Los gobiernos totalitarios, autoritarios y planificadores son hostiles al federalismo, como son contrarios a todo aquello que suponga una limitación jurídica o fáctica a su poder. El federalismo implica recortar el poder del gobierno central, y poner límites a sus pretensiones unificadoras en materia económica, política, cultural y de las ideas. Por ese motivo, las burocracias enquistadas no sólo en los ministerios de economía y planificación, sino en los grandes partidos políticos nacionales y en el ministerio de educación, rechazan la dilución de su poder, aunque a veces se vean forzados a rendir un homenaje meramente verbal al principio federalista.
Los embates contra el federalismo provienen de distintos ámbitos:
En lo económico, se ha hablado con frecuencia y sin precisión de un "federalismo funcional", distinto del político: el poder central, generosa y sabiamente, distribuiría en forma equitativa la inversión y el gasto públicos, favoreciendo a las provincias más rezagadas, de forma de asegurar la "igualdad de posibilidades". Para hacerlo, se necesitan macroorganismo "federales" –es decir, del Estado nacional- con amplias facultades y más amplios presupuestos. Esos leviatanes no serían posibles, a la vez, sin una fuerte concentración de la recaudación por el poder central, en desmedro de las provincias.
Cuando periódicamente se destapan hechos de corrupción, la opinión pública los atribuye a los vicios morales de los gobernantes, pero eso es sólo una parte –superficial- del problema. La cuestión central es que el poder corrompe, y el poder absoluto corrompe absolutamente. Otorgar excesivas facultades y fondos de uso discrecional a funcionarios nacionales, es generar incentivos perversos para las flaquezas morales.
Cierto es que en un sistema federal con efectiva descentralización también puede prohijar actos corruptos, pero al concentrar menos poder, menores recursos económicos, y depender éstos de contribuyentes locales, los incentivos de los gobernados para controlar el buen uso del dinero que aportan son mayores, que cuando un funcionario nacional, con fondos provenientes de los impuestos de todo el país, decide sobre la suerte de obras e inversiones públicas en una u otra provincia o municipio, según criterios discrecionales.
La división de poderes –no sólo entre los poderes legislativo, ejecutivo y judicial- sino entre las provincias y la nación- responde a la realista concepción de que los seres humanos son falibles, y que el poder debe ser controlado y contrapesado por otro poder. La idea republicana de un gobierno de leyes y no de hombres, se basa en un sano escepticismo acerca de las virtudes de gobernantes supuestamente esclarecidos. El liberalismo, sin ser pesimista, es realista acerca de los límites de la virtud, y prefiere instituciones y controles, antes que déspotas pretendidamente esclarecidos.

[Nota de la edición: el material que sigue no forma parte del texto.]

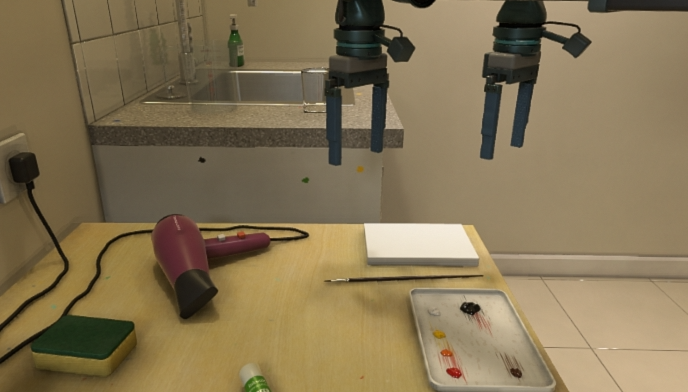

Partiendo de la premisa anterior, el "federalismo funcional" es centralismo más proclamadas buenas intenciones, más poderes discrecionales, más fortalecimiento del poder ejecutivo nacional por vía de delegación, más impuestos, impuestos y más impuestos. Puede ser que algunos crean de buena fe que eso es federalismo; resulta más fácil creerlo aún, cuando la propia retribución depende de ese sistema.
Desde el Ministerio de Educación, por razones ideológicas o por dependencia del presupuesto nacional, se repudia todo lo que implique diversidad, y diferencias con las concepciones políticas subyacentes en los planes educativos. So pretexto de las diferencias de nivel de educación, según los distintos niveles de ingreso, se han uniformado los contenidos y se ha tendido a centralizar las políticas y contenidos educativos.

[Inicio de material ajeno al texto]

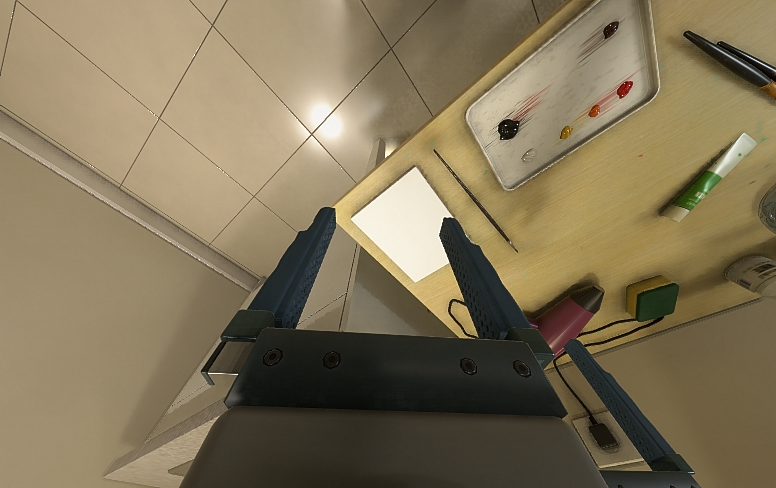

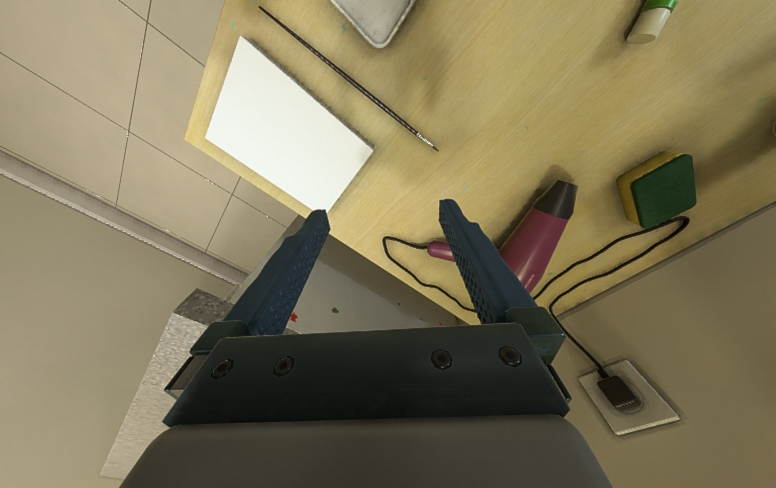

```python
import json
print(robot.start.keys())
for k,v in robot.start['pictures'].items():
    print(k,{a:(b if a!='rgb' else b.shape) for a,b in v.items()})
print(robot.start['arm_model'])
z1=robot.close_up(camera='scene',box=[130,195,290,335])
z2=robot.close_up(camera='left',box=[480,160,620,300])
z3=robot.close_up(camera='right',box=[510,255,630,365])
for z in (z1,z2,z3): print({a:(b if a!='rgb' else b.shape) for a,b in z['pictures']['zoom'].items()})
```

Bajo el alero de una ideología colectivista, la ley 26.206 concibe a la educación, no como un derecho individual (art. 14 de la Constitución Nacional), sino como "un bien público y un derecho personal y social" (art. 2), como si el carácter de "público" tuviese un valor ético superior a lo individual; "el Estado Nacional fija la política educativa y controla su cumplimiento" (art. 5); "el Estado garantiza el financiamiento del Sistema Educativo Nacional… el presupuesto consolidado del Estado Nacional, las Provincias y la Ciudad Autónoma de Buenos Aires destinado exclusivamente a educación, no será inferior al seis por ciento (6 %) del Producto Interno Bruto"[1] (como si una generación de ágrafos, pese a los crecientes presupuestos educativos, no fuera un indicador de que las falencias no provienen de la insuficiencia de recursos, sino en la prevalencia de la ideología y el sindicalismo); "el Estado Nacional no suscribirá tratados bilaterales o multilaterales de libre comercio que impliquen concebir la educación como un servicio lucrativo o alienten cualquier forma de mercantilización de la educación pública" (art. 10)[2]; "el Sistema Educativo Nacional tendrá una estructura unificada en todo el país" (art. 15).
Excede el propósito de este ensayo desmenuzar la ley nacional de educación. Lo que no es verba ampulosa e inútil, es ideología socializante y "políticamente correcta". En lo que al federalismo concierne, es evidente que resulta incompatible con aquél, y tiende –como en materia económica- a acrecentar el poder del gobierno central en desmedro de las –cada vez menores- autonomías locales.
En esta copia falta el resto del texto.